But of more interest is the reason Lake City is named Lake City.  The town is located just a few miles north of Lake San Cristobal (you can see it on my landing map) which happens to be the second largest natural lake in Colorado.  I would normally show a GE shot of the lake, but some pesky clouds are in the way.  So, alternatively, here’s a Bing Maps shot of the lake:

 lake bing maps

Astute readers (and that includes you, Cheryl) may recall my McHenry IL post, where I waxed geologically about lakes.  What the heck, I’ll repeat here what I said (even though it’s from an Eastern perspective.

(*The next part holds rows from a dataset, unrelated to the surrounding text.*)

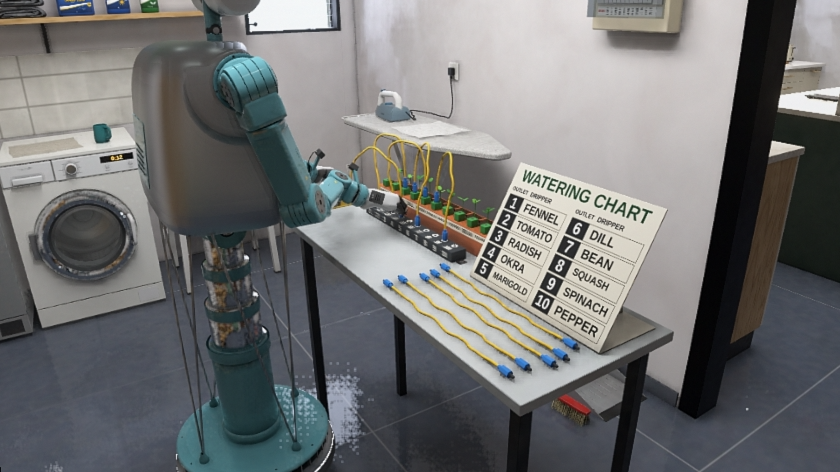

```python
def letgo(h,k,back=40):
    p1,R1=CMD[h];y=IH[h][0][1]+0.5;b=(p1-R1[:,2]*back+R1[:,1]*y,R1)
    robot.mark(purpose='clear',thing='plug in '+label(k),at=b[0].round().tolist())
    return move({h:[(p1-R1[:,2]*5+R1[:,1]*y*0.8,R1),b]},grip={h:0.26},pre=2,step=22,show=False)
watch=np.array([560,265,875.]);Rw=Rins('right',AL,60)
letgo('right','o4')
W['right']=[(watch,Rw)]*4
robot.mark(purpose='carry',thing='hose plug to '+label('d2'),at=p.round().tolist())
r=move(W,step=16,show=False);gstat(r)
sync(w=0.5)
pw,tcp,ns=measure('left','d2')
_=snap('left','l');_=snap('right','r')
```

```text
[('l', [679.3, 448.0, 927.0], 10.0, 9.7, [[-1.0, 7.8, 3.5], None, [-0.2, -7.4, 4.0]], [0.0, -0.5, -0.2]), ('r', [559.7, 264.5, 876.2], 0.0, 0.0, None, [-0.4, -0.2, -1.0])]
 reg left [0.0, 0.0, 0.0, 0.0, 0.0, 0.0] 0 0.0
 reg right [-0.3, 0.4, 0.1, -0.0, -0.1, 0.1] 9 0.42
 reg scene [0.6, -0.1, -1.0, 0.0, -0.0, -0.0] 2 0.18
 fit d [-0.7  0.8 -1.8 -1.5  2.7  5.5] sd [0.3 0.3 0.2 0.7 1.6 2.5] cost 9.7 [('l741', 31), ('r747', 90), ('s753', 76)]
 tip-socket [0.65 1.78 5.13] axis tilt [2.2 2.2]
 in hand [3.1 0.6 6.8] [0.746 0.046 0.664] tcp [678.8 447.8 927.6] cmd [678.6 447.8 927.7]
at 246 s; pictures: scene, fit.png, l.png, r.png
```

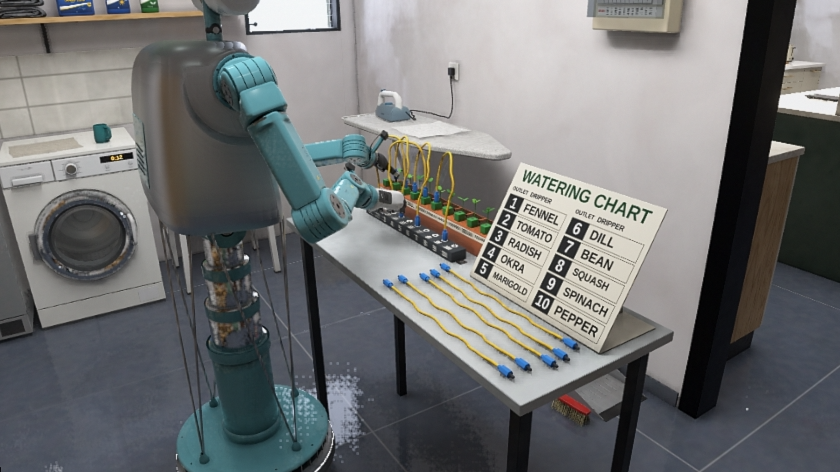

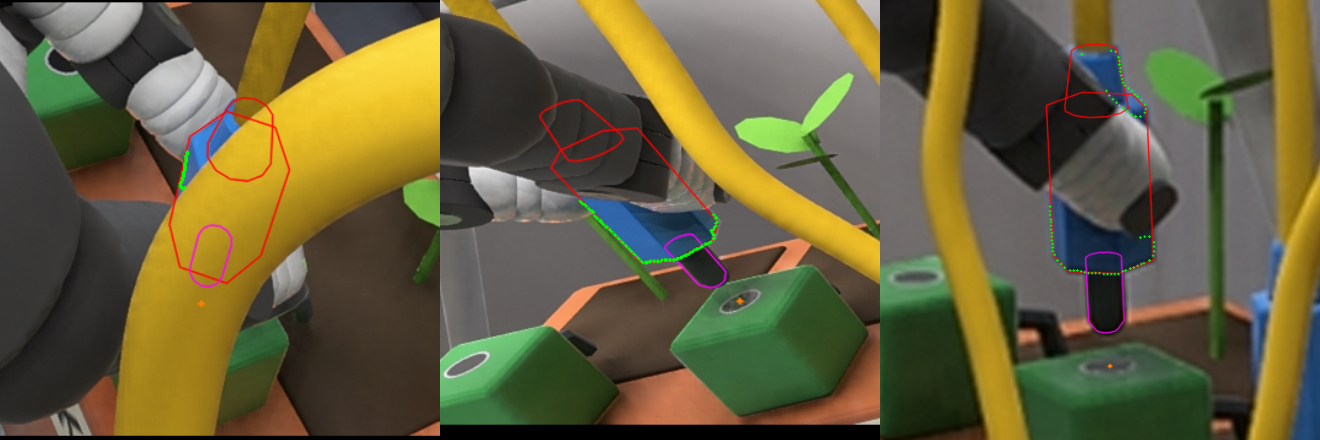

Let me digress a moment and talk about lake formation in general.  Geologically speaking (at least in the tectonically-stable eastern half of the country), lakes are unexpected interlopers on the geologic landscape, and they’re temporary, at that.

 You can start with any long-term geologically-formed landscape (un-glaciated), be it long eroded vestiges of former high mountains (like the Appalachians), a plateau (like the Allegheny Plateau of western Pennsylvania), or depositional landscapes, like coastal plains.  All of these landscapes have one thing in common:  they all have valleys and streams, but no lakes!  That’s because, as drainage patterns carve and shape the landscape, they naturally develop a drainage system whereby a drop of water continually runs downhill seeking the ocean (no lakes).

 Lakes only occur when something disrupts the natural drainage pattern, like a huge old glacier gouging out rock and dumping debris willy-nilly all over the landscape.  So, in the south, the only lakes are man-made.  But in the glaciated north, the landscape is strewn with lakes:  Minnesota, the land of 10,000 lakes!  The Great Lakes!  And, of course, the Chain O’Lakes!

 All lakes are temporary, because rivers and streams that flow into the lakes bring in sediment that is deposited in the lakes, slowly but surely filling them up.

 So, something must have happened here near Lake City to disrupt the normal drainage patterns and create a lake.  A glacier that dumped / bulldozed a bunch of rocks and dirt and made a lake?  Not a bad guess (and it is the reason for Colorado’s largest natural lake, Grand Lake), but it’s not what caused Lake San Cristobal.

 No, something very dramatic happened only about 700 years ago at this very spot.  I’m sure the local Native Americans were fascinated when it happened!

 And what was it?  A landslide.  A very large landslide.  Sticking with Bing Maps, here’s an aerial shot of the landslide:

 bing map landslide

The entirety of the landslide (known as the Slumgullion Slide) is outlined.  You can see the headwall to the right up at the ridge; down in the valley, the slide material spread out, dammed up the Lake Fork of the Gunnison River, and formed Lake San Cristobal.  Pretty cool, eh?

 Here’s an oblique GE view of the headwall:

bing map landslide headwall

 

Almost looks like it just happened!  

Here’s some information about the landslide (known as the Slumgullion Slide or the Slumgullion Earthflow) from Lake City town website:

The Slumgullion Earthflow National Natural Landmark is a rare example of an earthflow, a specific type of landslide.  About 700 years ago, an area of Mesa Seco, composed of partially decomposed volcanic rock, slid down the mountain and blocked the Lake Fork of the Gunnison River.  This natural dam formed what is now known as Lake San Cristobal.  The earthflow is about 4 miles long and covers over 1000 acres.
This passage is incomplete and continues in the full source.